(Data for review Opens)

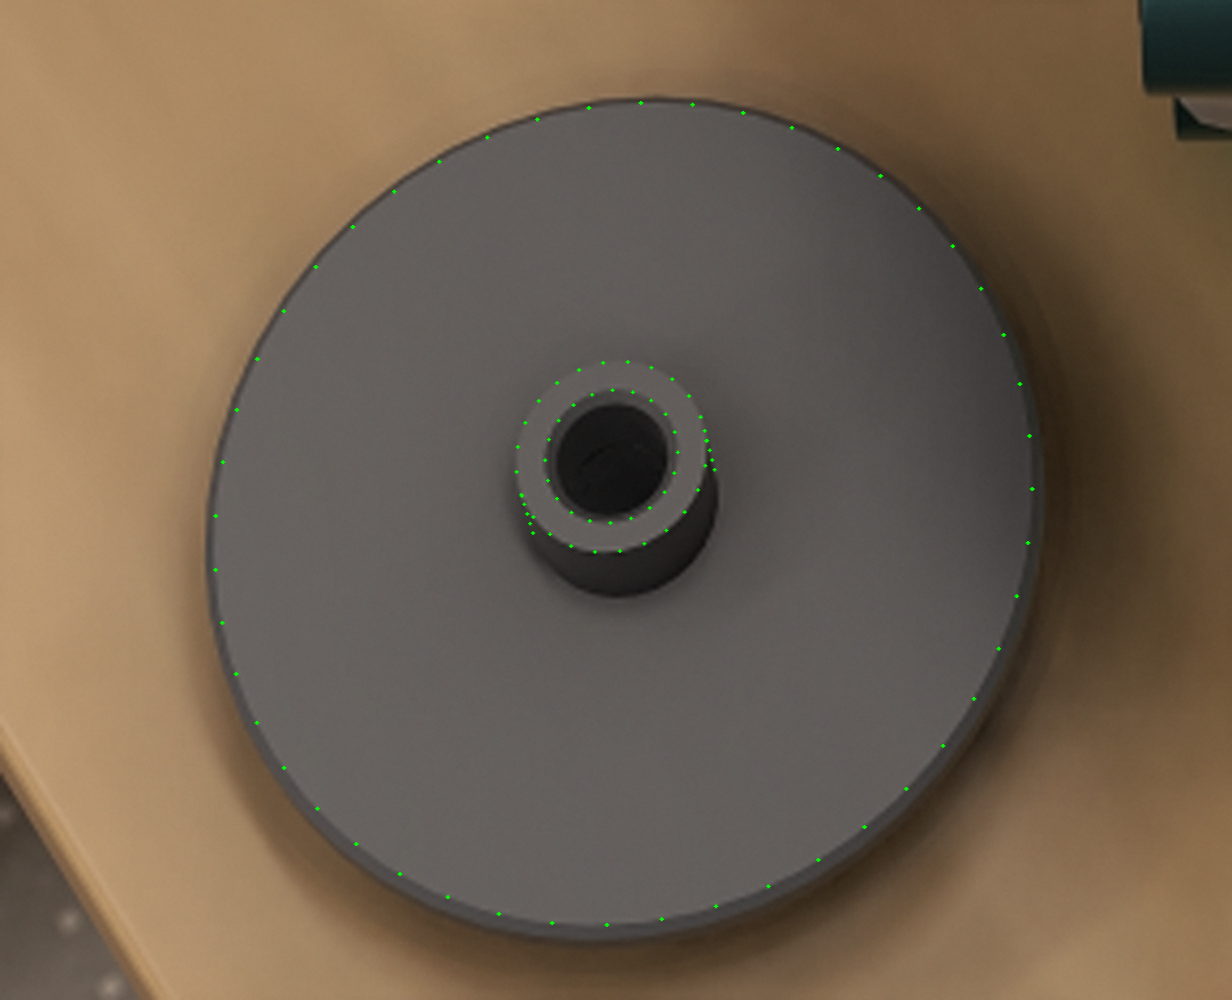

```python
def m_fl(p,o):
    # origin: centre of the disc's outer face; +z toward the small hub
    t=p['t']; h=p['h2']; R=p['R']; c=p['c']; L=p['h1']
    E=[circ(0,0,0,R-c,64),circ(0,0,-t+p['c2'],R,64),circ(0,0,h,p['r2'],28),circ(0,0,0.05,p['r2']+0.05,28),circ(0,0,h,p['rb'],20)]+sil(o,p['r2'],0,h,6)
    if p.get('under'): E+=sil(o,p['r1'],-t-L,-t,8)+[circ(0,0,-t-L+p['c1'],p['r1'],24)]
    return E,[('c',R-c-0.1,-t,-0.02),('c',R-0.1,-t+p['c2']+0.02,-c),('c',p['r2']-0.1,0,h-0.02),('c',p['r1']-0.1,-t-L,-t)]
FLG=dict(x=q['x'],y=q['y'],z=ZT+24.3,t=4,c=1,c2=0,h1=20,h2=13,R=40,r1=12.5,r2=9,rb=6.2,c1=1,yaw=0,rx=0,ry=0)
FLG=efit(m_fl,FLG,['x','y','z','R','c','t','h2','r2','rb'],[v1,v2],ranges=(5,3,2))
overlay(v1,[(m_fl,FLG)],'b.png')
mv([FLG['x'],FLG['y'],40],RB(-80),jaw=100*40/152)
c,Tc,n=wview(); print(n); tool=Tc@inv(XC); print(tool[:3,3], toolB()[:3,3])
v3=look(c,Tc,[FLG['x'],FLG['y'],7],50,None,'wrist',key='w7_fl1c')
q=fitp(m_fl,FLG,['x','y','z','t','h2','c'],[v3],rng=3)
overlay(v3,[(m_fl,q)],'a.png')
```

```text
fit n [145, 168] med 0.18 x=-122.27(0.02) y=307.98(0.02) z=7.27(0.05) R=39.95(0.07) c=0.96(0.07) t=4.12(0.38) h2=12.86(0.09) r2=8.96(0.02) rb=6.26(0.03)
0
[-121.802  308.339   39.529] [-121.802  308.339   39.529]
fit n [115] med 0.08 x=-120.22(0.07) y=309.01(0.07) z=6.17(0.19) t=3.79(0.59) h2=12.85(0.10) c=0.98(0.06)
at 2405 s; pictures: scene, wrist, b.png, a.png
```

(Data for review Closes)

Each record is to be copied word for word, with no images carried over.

```python
def m_fl(p,o):
    # origin: centre of the disc's outer face; +z toward the small hub
    t=p['t']; h=p['h2']; R=p['R']; c=p['c']; L=p['h1']
    E=[circ(0,0,0,R-c,64),circ(0,0,-t+p['c2'],R,64),circ(0,0,h,p['r2'],28),circ(0,0,0.05,p['r2']+0.05,28),circ(0,0,h,p['rb'],20)]+sil(o,p['r2'],0,h,6)
    if p.get('under'): E+=sil(o,p['r1'],-t-L,-t,8)+[circ(0,0,-t-L+p['c1'],p['r1'],24)]
    return E,[('c',R-c-0.1,-t,-0.02),('c',R-0.1,-t+p['c2']+0.02,-c),('c',p['r2']-0.1,0,h-0.02),('c',p['r1']-0.1,-t-L,-t)]
FLG=dict(x=q['x'],y=q['y'],z=ZT+24.3,t=4,c=1,c2=0,h1=20,h2=13,R=40,r1=12.5,r2=9,rb=6.2,c1=1,yaw=0,rx=0,ry=0)
FLG=efit(m_fl,FLG,['x','y','z','R','c','t','h2','r2','rb'],[v1,v2],ranges=(5,3,2))
overlay(v1,[(m_fl,FLG)],'b.png')
mv([FLG['x'],FLG['y'],40],RB(-80),jaw=100*40/152)
c,Tc,n=wview(); print(n); tool=Tc@inv(XC); print(tool[:3,3], toolB()[:3,3])
v3=look(c,Tc,[FLG['x'],FLG['y'],7],50,None,'wrist',key='w7_fl1c')
q=fitp(m_fl,FLG,['x','y','z','t','h2','c'],[v3],rng=3)
overlay(v3,[(m_fl,q)],'a.png')
```

```text
fit n [145, 168] med 0.18 x=-122.27(0.02) y=307.98(0.02) z=7.27(0.05) R=39.95(0.07) c=0.96(0.07) t=4.12(0.38) h2=12.86(0.09) r2=8.96(0.02) rb=6.26(0.03)
0
[-121.802  308.339   39.529] [-121.802  308.339   39.529]
fit n [115] med 0.08 x=-120.22(0.07) y=309.01(0.07) z=6.17(0.19) t=3.79(0.59) h2=12.85(0.10) c=0.98(0.06)
at 2405 s; pictures: scene, wrist, b.png, a.png
```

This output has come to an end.